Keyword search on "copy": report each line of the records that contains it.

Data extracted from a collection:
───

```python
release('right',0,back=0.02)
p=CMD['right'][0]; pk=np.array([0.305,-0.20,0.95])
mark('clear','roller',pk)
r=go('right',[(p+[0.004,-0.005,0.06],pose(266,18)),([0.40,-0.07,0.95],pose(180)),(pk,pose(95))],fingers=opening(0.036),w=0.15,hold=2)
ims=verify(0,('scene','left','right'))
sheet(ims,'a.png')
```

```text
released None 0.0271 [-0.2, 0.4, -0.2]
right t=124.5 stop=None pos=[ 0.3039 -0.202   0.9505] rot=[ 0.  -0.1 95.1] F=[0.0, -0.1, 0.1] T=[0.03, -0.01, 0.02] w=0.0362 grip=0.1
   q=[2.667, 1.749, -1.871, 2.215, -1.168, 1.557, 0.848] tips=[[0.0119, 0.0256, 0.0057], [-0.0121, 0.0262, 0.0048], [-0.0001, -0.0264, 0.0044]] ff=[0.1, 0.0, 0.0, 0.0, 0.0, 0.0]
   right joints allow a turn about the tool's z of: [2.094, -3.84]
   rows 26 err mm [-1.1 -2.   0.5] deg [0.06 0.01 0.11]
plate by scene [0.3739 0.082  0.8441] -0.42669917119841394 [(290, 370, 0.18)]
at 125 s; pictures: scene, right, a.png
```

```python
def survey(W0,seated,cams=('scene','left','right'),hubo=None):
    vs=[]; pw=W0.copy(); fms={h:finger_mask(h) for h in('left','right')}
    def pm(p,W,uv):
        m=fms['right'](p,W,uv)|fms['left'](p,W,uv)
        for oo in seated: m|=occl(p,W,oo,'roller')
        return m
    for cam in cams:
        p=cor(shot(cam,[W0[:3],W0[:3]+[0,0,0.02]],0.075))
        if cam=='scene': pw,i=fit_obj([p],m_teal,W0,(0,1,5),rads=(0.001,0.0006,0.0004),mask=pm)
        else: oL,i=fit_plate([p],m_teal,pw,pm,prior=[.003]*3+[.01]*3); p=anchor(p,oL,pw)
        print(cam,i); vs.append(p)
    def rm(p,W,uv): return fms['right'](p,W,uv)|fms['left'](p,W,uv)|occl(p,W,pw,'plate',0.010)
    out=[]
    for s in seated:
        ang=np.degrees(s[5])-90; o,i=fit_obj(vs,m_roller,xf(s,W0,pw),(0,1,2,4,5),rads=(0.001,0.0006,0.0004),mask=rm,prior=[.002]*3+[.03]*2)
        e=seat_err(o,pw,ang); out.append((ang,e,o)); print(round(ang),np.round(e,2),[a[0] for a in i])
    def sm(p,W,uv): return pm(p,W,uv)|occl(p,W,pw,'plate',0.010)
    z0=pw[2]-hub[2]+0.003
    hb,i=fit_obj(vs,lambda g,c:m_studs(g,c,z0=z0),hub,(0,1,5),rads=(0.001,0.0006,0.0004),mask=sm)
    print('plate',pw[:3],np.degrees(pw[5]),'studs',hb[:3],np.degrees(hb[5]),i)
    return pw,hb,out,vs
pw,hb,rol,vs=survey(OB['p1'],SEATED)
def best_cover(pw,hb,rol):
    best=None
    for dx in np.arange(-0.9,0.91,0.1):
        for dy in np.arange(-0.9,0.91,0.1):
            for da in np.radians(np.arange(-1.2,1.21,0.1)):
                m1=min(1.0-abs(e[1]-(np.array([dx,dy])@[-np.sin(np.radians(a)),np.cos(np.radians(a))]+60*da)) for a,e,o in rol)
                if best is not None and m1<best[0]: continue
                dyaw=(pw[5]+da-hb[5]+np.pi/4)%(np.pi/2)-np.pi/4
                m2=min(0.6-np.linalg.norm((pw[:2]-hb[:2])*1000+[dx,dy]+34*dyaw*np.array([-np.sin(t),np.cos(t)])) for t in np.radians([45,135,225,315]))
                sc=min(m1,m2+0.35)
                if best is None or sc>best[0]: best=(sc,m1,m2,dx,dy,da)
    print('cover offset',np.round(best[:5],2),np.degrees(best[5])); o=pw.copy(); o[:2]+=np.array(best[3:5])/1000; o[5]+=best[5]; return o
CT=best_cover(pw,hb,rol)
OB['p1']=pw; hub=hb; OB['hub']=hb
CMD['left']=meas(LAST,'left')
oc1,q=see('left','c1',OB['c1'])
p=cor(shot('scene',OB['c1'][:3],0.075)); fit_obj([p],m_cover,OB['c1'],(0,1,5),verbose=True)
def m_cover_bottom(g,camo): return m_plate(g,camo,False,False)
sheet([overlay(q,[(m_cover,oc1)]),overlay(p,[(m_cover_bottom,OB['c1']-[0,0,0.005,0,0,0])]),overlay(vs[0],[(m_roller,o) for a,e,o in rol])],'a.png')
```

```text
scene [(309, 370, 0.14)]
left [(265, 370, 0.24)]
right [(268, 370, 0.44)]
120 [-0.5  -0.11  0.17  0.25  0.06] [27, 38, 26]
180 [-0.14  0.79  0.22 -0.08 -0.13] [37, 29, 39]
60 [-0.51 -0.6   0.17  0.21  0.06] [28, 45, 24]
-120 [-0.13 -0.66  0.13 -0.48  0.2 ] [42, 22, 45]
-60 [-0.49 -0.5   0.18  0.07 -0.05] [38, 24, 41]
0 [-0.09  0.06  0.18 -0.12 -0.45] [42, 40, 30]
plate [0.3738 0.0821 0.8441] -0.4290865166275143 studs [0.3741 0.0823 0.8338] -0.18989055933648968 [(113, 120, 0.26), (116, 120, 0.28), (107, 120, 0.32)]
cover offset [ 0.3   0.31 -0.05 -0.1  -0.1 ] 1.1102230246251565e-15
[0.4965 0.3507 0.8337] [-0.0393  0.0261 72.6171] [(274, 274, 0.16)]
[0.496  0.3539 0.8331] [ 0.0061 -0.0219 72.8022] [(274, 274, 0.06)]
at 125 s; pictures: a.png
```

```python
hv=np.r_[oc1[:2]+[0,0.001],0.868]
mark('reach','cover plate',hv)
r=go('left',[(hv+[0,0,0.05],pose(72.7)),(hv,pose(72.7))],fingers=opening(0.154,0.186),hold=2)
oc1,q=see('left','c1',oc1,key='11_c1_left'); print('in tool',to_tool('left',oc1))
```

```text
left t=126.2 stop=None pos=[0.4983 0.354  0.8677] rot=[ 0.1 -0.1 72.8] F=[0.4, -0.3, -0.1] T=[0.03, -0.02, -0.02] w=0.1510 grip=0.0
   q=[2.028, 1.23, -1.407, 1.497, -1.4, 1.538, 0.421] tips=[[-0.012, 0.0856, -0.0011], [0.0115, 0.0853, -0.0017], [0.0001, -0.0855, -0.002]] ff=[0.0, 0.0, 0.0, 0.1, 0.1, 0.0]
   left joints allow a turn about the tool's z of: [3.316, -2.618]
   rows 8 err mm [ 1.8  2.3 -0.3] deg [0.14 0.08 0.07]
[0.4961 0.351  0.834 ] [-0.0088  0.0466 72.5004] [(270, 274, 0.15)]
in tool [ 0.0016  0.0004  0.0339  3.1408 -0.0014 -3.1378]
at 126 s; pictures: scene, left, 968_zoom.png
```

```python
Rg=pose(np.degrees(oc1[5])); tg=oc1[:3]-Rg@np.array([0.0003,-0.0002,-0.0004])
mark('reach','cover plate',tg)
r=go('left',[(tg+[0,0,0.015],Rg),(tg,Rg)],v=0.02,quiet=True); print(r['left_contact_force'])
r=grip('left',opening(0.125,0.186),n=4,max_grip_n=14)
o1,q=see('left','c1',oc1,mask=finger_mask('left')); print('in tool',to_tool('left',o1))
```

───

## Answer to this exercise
    vs=[]; pw=W0.copy(); fms={h:finger_mask(h) for h in('left','right')}
    print('cover offset',np.round(best[:5],2),np.degrees(best[5])); o=pw.copy(); o[:2]+=np.array(best[3:5])/1000; o[5]+=best[5]; return o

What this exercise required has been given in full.